Avoiding selloffs is difficult, if not impossible. Investors often sell when U.S. markets suffer staggering losses like they have in the past few weeks and may be left behind when stocks make their biggest advances.

Consider how much you would have gained if you had sold before 10 of the worst days during the past 10 years. If you invested $10,000 in the S&P 500 on March 9, 2010, you would have made $40,042 over the past decade or a 18.8% annual gain, according to Ned Davis Research.

Here’s what your $10,000 would have amounted to if 10 years ago you sold before some of the best days:

Most of us aren’t prescient enough to know what tomorrow will bring — especially right now. So you could attempt to buy and sell at just the right times, but just doing nothing might have the similar result. 

When is it safe to go back in?

“Don’t try to catch a falling knife” is a warning repeated frequently in times like this. When markets have fallen so significantly, it’s tempting to think the market is on sale one day only to see it decline the next. 
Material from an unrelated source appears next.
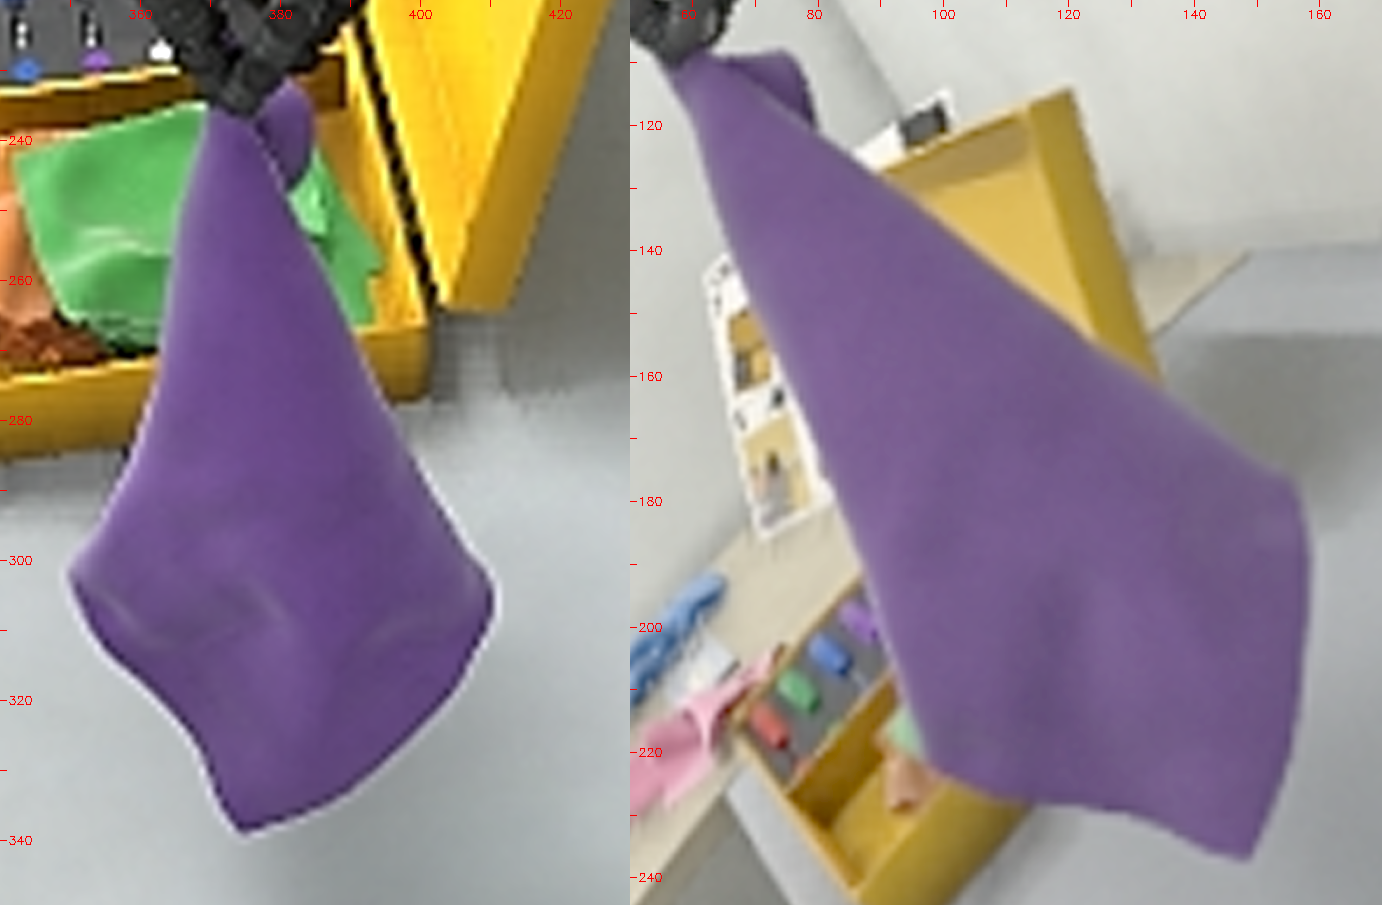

If you did sell recently, how do you know when things are getting back to normal? One measure would be the volatility index created Chicago Board Options Exchange — ticker symbol: VIX. Some have called it the “fear gauge” because it indicates when investors are buying protection against declines in the market.

When the VIX begins closing over 20, it’s often a sign that investors are seeing troubling signs in the market. Similarly, when the VIX starts to fall back to normal levels, investors foresee more regular market conditions in the near future. 

In recent days the VIX has climbed to levels not seen during the financial crisis in October 2008, signaling the continued uncertainty brought on by the coronavirus pandemic. The VIX closed two points higher than in 2008 high on Monday.